Константин Дмитриевич гордился тем, что по какой-то линии является потомком знаменитого поэта и сподвижника Петра. Правда, в доверительную минуту врач рассказывал, что чуть не половина Бессарабии состоит в кантемировских родственниках. В разговоре он не знал полутонов:

— Герой Карса и Эрзерума, генерал-аншеф Лорис-Меликов говорил при воцарении государю: «Ваше Величество, под знамя Москвы не соберете всех деятельных сил, обязательно будут недовольные. Разверните завещанный Петром штандарт империи, и всем под ним найдется место!» Но испуганный венценосец бросился в привычную с детских лет опеку Победоносцева. И граф Дмитрий Андреевич сыграл свою роль, став тут же министром внутренних дел, шефом жандармов и одновременно президентом Академии наук. Проповедуется оскорбительное для ста народов России их уничижение с обязательным восхвалением чуть ни дыбы царя Иоанна… Найдутся ли для такого правительства Лазаревы и Багратионы? Пойдет ли с охотой для их дела в глубь Азии князь Бекович-Черкасский?[103] Не говоря уж о тысячах немецких, датских, голландских и прочих офицеров и деятелей, привлеченных в Россию великим царем, в детях и внуках, считающих себя природными русскими. И даже тут, в Кустанае, какой-то негодяй Ермолаев, чтобы удобней ему было украсть, начинает отлучать их от отечества. И не он один: вон в литературе уже целая стая их заливается, начиная с присяжных историков и кончая господином Катковым[104], разжигают вражду и человеконенавистничество. А правительство поощряет это расшатывающее течение, считая его за благонадежность. Кто же больший враг России, чем эти люди?

— Вы, любезный доктор, видите только часть вопроса. — Курылев говорил с обдуманной убежденностью. — В государствах и народах, где столь велик разрыв между первобытным почти состоянием значительного большинства, родившегося крепостными, и той необходимостью развития, которую требует от великой страны история, обязательно должно происходить нечто подобное. Что половина России состоит из инородцев, лишь дополняет проблему. После смерти задержавшего ее на сто лет Николая Павловича…

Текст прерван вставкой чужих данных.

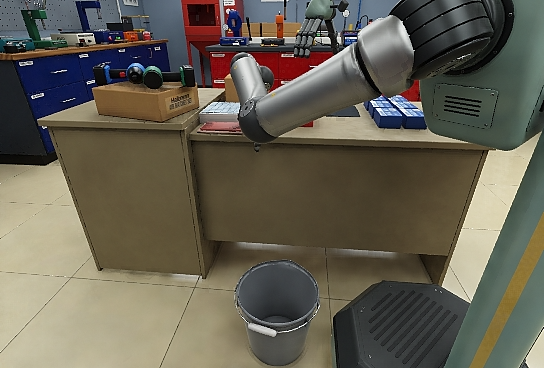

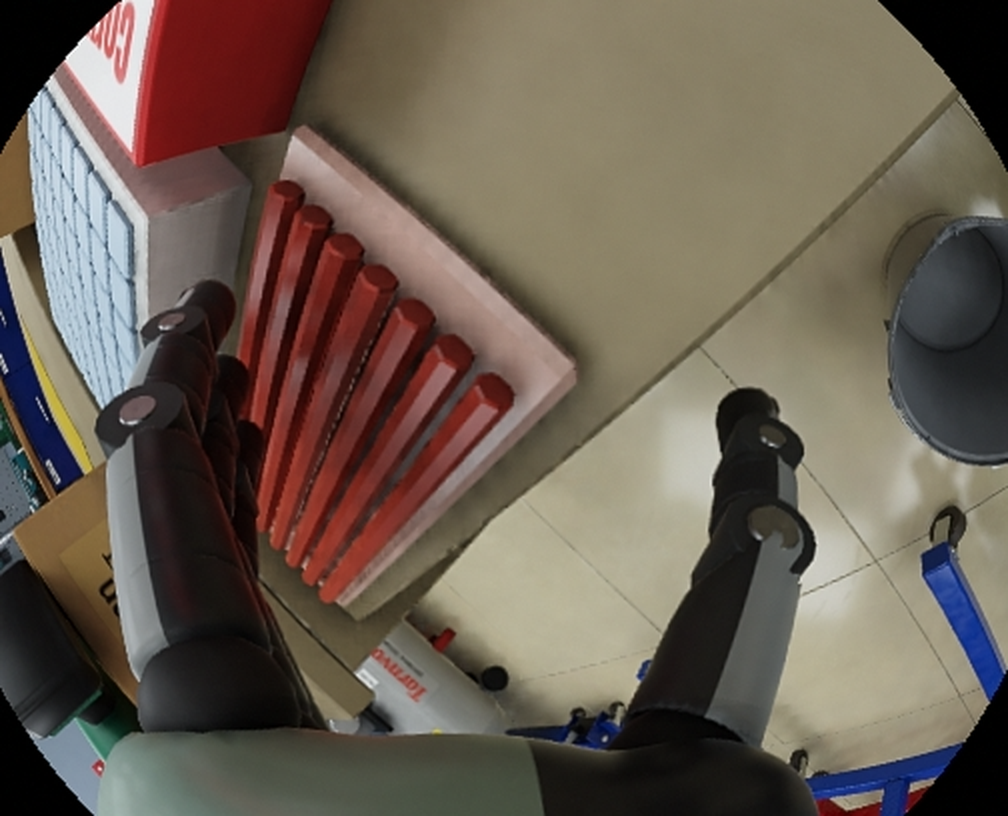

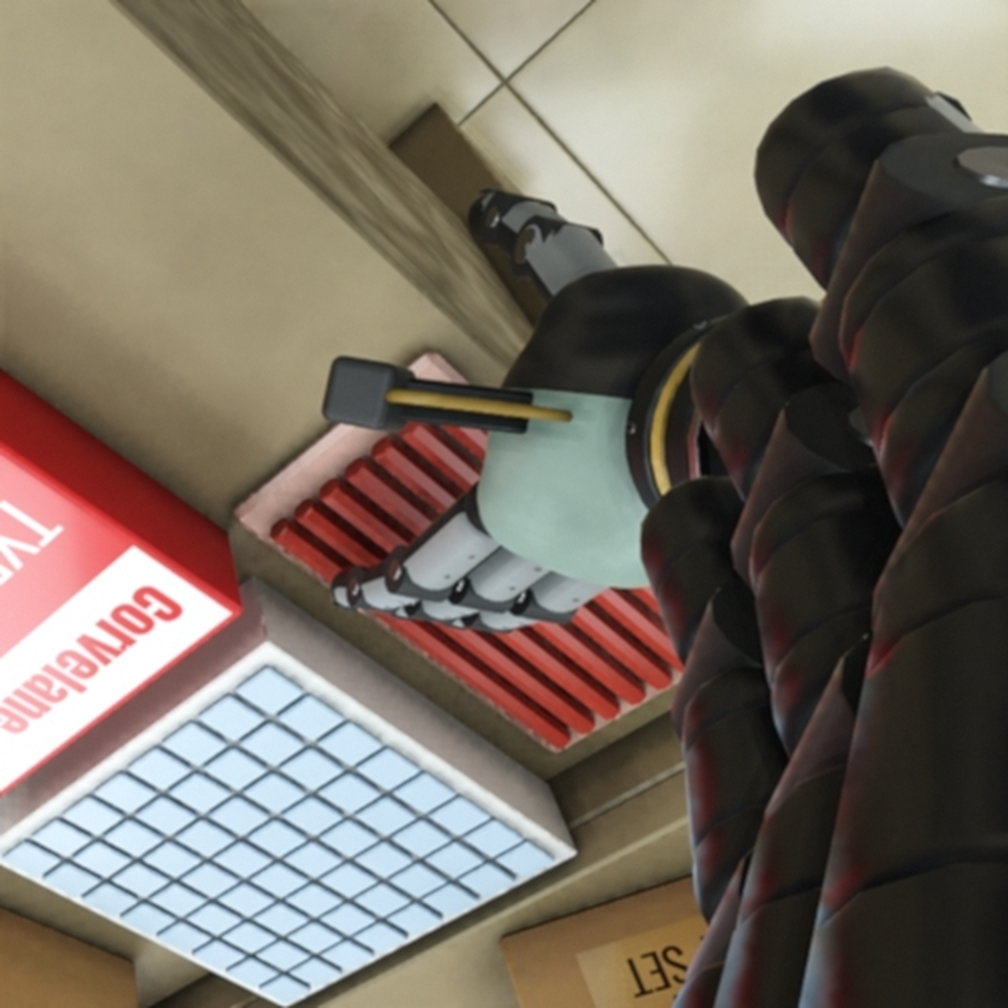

— Палача всея Руси! — твердо сказал архитектор Никольский.

— Не боитесь, Андрей Григорьевич, так про царя говорить? — засмеялся Сейдалин второй. — Я же лицо официальное. Или дальше Кустаная, думаете, не пошлют? Есть еще Пишпек, Верный…

Бескровное лицо Никольского с длинными волосами от шестидесятых годов, еще больше побледнело:

— Кажется, и в правительстве еще не решаются обелять пред потомством палочного мастера. Уж слишком много всего доброго погубил он в России. Царя Ивана ведь никто еще не посмел взять себе в пример.

— Что же, и тогда государство Московское росло помимо царя Ивана и вопреки ему, — возразил Курылев. — Кто знает только, на сколько веков задержал его рост этот царь, лишившись поддержки людей типа Курбского. И поставлено государство было в конце концов на край гибели. Смутное время — оно ведь от Ивана. Беда не в том.

— В чем же она, Василий Анисимович? — спросил Алтынсарин, со вниманием переводивший взгляд с одного на другого говорившего.